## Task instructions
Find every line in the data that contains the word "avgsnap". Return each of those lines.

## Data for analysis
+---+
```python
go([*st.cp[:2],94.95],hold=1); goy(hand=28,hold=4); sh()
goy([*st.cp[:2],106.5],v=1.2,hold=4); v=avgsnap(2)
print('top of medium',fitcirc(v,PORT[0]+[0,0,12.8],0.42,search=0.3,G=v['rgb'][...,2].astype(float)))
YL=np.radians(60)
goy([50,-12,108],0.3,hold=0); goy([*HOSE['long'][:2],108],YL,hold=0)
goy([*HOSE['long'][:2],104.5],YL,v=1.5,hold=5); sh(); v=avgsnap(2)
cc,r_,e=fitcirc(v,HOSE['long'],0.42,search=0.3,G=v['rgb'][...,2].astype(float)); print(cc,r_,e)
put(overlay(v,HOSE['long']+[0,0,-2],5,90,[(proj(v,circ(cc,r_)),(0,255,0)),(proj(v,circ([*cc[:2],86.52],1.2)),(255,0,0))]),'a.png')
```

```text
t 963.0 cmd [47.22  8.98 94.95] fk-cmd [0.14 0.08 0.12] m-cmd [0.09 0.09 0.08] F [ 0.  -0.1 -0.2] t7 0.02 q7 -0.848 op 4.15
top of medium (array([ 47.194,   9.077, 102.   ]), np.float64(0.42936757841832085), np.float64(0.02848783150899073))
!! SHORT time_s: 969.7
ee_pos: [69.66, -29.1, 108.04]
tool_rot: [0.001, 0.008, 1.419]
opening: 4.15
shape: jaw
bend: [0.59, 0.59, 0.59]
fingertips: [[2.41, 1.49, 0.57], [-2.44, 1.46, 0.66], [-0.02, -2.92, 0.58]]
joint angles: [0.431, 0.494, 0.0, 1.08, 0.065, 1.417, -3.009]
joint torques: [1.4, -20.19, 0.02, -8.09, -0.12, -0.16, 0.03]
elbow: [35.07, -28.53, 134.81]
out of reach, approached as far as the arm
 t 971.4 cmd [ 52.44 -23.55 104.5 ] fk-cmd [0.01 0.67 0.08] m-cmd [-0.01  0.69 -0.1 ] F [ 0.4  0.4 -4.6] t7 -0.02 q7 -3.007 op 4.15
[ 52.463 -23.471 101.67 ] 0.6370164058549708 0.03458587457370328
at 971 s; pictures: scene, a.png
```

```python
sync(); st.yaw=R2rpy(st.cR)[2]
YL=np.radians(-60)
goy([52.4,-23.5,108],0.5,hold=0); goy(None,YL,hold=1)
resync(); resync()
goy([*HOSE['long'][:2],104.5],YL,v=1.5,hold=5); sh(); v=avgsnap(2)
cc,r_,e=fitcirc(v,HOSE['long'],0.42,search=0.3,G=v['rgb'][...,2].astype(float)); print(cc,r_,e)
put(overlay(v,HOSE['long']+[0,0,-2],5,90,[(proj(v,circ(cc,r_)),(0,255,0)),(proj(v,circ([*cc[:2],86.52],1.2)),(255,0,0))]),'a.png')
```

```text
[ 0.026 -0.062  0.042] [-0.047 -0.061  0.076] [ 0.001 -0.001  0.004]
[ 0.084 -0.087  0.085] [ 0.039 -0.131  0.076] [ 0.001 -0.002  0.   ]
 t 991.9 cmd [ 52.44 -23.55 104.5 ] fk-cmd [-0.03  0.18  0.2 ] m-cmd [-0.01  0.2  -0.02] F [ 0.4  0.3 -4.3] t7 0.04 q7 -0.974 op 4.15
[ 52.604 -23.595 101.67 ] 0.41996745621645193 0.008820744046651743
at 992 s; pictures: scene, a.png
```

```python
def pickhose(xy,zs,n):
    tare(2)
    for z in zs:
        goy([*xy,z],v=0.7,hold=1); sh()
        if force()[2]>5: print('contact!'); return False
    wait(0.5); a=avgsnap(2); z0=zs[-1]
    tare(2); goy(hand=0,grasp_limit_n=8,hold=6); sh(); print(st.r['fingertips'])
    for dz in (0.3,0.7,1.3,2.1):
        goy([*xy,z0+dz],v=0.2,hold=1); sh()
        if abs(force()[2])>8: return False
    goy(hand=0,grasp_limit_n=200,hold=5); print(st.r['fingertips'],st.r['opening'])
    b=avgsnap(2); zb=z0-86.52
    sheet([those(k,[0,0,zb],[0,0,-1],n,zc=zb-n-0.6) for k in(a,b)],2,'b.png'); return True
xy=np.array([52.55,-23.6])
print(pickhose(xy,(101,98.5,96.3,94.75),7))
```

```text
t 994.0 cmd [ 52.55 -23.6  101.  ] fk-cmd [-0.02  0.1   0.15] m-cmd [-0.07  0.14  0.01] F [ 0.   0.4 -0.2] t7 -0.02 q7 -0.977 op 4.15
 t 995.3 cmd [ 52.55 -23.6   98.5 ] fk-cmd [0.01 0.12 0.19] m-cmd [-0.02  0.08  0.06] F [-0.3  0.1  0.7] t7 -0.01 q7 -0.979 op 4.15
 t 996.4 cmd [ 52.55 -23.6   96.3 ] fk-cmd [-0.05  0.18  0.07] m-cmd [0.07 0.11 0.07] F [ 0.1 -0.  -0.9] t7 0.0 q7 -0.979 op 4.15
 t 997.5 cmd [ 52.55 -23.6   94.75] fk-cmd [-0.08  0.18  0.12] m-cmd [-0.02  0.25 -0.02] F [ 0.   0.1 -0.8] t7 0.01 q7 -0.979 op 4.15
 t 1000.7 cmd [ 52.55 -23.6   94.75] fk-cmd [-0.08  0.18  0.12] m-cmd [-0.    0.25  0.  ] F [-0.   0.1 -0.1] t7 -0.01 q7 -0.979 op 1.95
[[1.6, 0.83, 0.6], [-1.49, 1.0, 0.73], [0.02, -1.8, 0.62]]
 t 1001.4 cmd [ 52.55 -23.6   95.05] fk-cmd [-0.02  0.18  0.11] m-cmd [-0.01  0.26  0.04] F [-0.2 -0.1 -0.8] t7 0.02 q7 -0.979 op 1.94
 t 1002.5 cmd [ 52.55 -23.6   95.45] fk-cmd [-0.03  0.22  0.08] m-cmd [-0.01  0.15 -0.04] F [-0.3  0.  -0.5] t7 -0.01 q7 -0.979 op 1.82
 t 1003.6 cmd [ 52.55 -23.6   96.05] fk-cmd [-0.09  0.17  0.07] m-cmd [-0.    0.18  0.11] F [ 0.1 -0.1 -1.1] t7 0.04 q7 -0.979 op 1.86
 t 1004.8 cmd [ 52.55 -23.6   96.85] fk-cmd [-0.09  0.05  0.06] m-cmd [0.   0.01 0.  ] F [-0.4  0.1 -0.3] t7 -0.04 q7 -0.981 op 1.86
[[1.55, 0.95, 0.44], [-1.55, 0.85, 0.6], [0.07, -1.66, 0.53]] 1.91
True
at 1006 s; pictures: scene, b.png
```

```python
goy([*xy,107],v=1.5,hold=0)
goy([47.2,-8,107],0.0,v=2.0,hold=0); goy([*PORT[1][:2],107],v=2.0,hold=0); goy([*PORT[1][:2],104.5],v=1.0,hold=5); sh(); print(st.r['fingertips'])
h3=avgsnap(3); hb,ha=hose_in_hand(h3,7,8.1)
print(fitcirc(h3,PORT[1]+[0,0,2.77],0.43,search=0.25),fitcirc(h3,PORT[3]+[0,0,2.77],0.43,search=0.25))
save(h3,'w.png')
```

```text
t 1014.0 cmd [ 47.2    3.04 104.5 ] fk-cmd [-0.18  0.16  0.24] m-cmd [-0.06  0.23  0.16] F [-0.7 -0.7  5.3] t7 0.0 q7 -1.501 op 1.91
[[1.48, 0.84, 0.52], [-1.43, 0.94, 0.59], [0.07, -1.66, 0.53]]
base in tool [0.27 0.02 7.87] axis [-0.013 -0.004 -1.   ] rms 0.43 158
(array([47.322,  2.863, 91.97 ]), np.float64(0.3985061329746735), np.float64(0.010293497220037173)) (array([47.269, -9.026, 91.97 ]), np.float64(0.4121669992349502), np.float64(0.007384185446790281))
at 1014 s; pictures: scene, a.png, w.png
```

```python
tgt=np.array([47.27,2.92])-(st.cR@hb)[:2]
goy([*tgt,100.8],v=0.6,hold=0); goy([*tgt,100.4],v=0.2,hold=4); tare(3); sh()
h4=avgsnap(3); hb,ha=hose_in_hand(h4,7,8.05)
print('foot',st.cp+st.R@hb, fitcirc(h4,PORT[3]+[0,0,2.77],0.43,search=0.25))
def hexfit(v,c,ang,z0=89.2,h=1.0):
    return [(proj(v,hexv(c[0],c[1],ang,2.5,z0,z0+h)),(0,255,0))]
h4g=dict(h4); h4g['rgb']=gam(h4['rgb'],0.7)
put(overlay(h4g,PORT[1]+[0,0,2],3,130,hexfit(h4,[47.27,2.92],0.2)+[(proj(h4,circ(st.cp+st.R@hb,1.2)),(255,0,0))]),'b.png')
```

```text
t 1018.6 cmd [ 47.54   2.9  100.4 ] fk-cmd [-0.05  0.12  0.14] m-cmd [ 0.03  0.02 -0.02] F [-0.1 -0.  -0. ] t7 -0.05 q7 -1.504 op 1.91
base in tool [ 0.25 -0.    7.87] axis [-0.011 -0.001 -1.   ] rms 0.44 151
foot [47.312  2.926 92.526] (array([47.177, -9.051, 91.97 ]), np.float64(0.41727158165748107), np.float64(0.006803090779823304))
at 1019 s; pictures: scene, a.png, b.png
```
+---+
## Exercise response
goy([*st.cp[:2],106.5],v=1.2,hold=4); v=avgsnap(2)
goy([*HOSE['long'][:2],104.5],YL,v=1.5,hold=5); sh(); v=avgsnap(2)
goy([*HOSE['long'][:2],104.5],YL,v=1.5,hold=5); sh(); v=avgsnap(2)
    wait(0.5); a=avgsnap(2); z0=zs[-1]
    b=avgsnap(2); zb=z0-86.52
h3=avgsnap(3); hb,ha=hose_in_hand(h3,7,8.1)
h4=avgsnap(3); hb,ha=hose_in_hand(h4,7,8.05)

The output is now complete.